Smoke from prescribed burn could become dense again if conditions are right

Mahlon Hammetter with Texas Forest Service
Mahlon Hammetter with Texas Forest Service

By Morgan Thomas - bio | email

LUFKIN, TX (KTRE) –  FM 1669 from Huntington to highway 103 has re-opened after being closed early Sunday morning.

TxDot was called to the area around FM 1669 where it intersects with highway 103 east of Lufkin because of very low visibility due to dense smoke.  A controlled or prescribed burn had been completed Saturday afternoon, according to Police Communications Officer Jesse Graves with DPS.

There's many reasons to do a prescribed burn: clear land, burn off underbrush, and they're used to prep a site for planting.  That's what happened on hundreds of acres of land near the intersection of FM 1669 and highway 103.
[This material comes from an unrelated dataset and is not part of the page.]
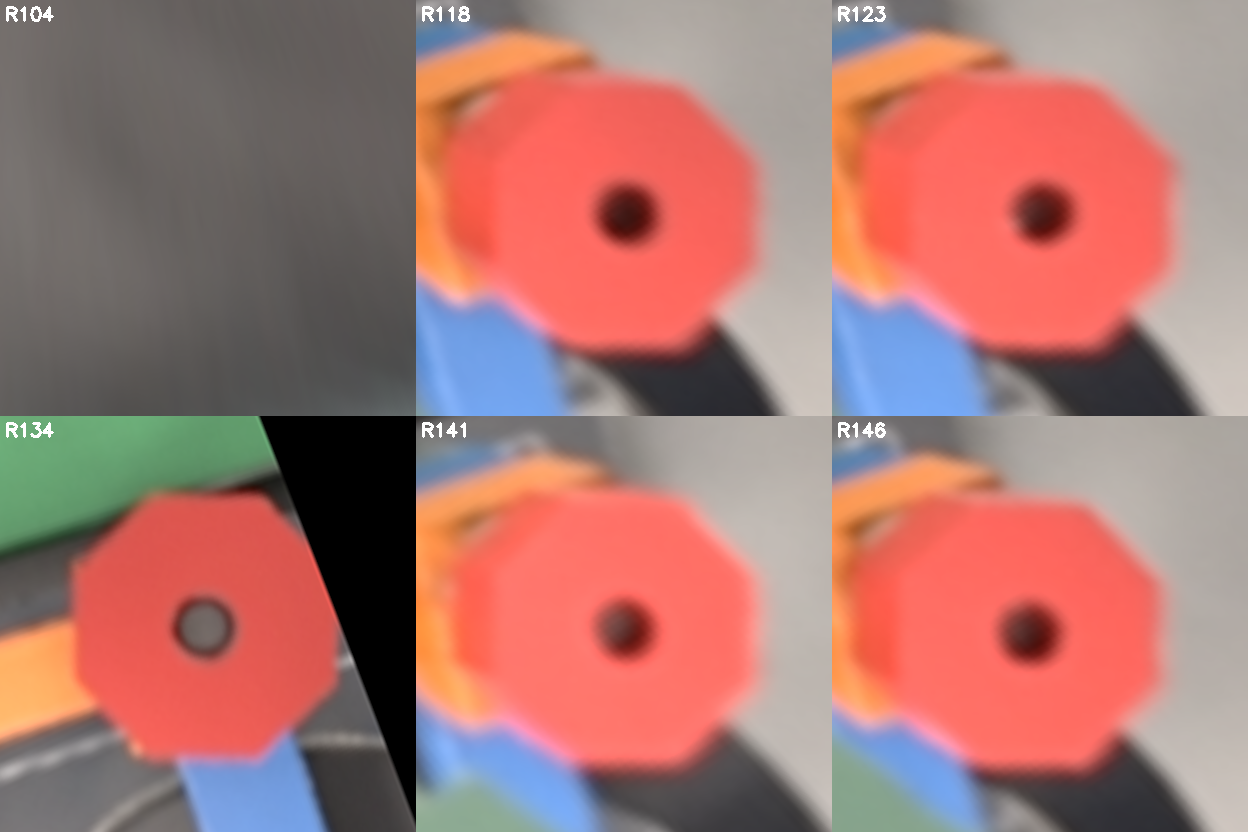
Mahlon Hammetter is a fire prevention specialist with the Texas Forest Service. He said prescribed burns are like pulling weeds on a much bigger scale.

"Why do you take out the weeds? You take them out because they're competing for nutrients and water, sunlight with your crop plants," said Hammetter.
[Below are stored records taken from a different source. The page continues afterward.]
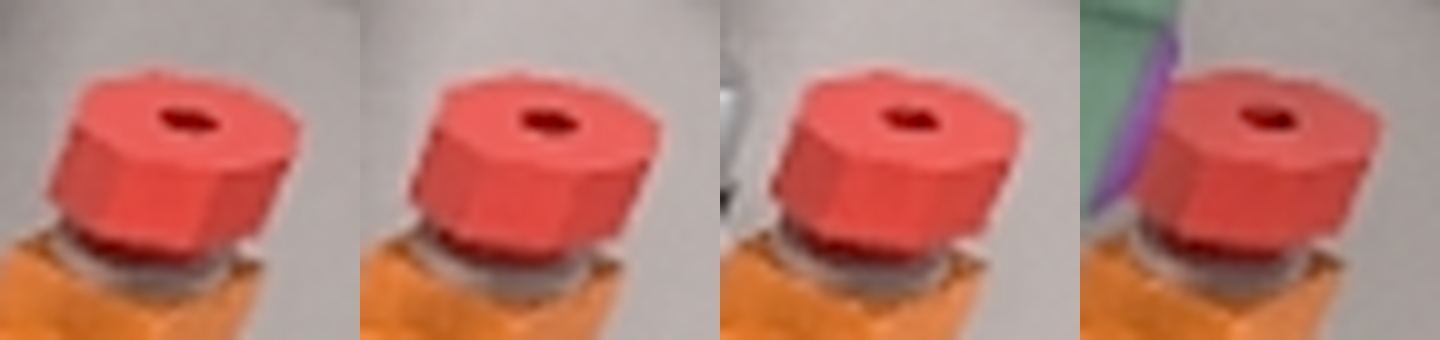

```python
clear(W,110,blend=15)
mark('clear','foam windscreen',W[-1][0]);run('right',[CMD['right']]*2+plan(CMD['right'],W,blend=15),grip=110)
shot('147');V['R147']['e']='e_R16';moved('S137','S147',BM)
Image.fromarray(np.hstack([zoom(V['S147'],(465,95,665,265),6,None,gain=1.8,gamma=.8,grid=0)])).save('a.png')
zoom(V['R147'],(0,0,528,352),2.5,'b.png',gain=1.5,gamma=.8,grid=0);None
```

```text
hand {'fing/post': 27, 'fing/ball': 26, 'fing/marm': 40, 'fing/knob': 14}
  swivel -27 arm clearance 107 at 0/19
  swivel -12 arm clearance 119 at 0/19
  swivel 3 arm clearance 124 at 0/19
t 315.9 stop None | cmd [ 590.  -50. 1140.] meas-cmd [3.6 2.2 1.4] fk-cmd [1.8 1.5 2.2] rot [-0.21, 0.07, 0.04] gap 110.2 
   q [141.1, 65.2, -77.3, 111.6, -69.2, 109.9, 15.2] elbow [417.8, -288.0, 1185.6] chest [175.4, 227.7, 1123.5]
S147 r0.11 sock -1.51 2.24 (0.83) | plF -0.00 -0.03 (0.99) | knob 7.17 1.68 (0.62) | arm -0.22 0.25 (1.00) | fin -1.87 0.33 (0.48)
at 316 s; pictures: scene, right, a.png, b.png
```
Prescribed burns usually start with a detailed plan.

"Need to consider wind direction and speed so you know which way the smoke is going or whether it will settle, and try to get that dispersed rather than settling in on the site," said Hammetter.

Unfortunately that's exactly what happened with this burn causing dense smoke around the area.  TxDot decided to close FM 1669 around one in the morning Sunday, reopening it late Sunday morning.
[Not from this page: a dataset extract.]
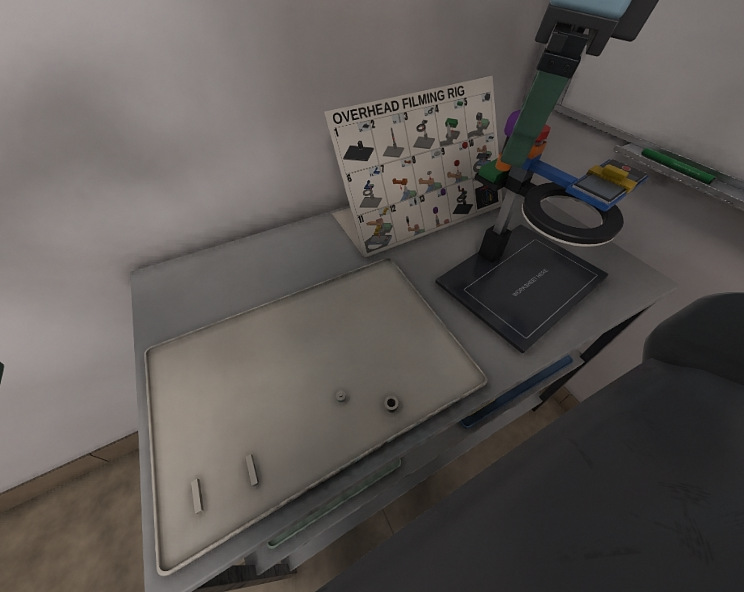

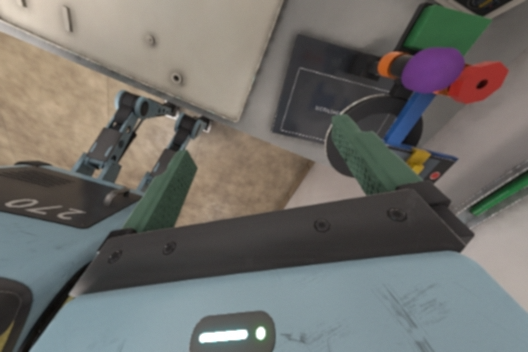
Residents in the area had to find alternate routes or find another place to stay.  Hammetter said it could happen again if the conditions are right.  Smoke tends to settle during the evening and overnight hours because the atmosphere stabilizes.

"During the day, the sun warms up, the ground warms up - the heat rises and air mixes. At night with the cooling on down you don't get that air mixing and you're going to end up seeing in many cases the smoke hovering close to the ground," said Hammetter.

Before the smoke completely cleared, Graves with DPS said smoke moving north toward highway 103 caused poor visibility and was a contributing factor in an accident a little before nine Sunday morning.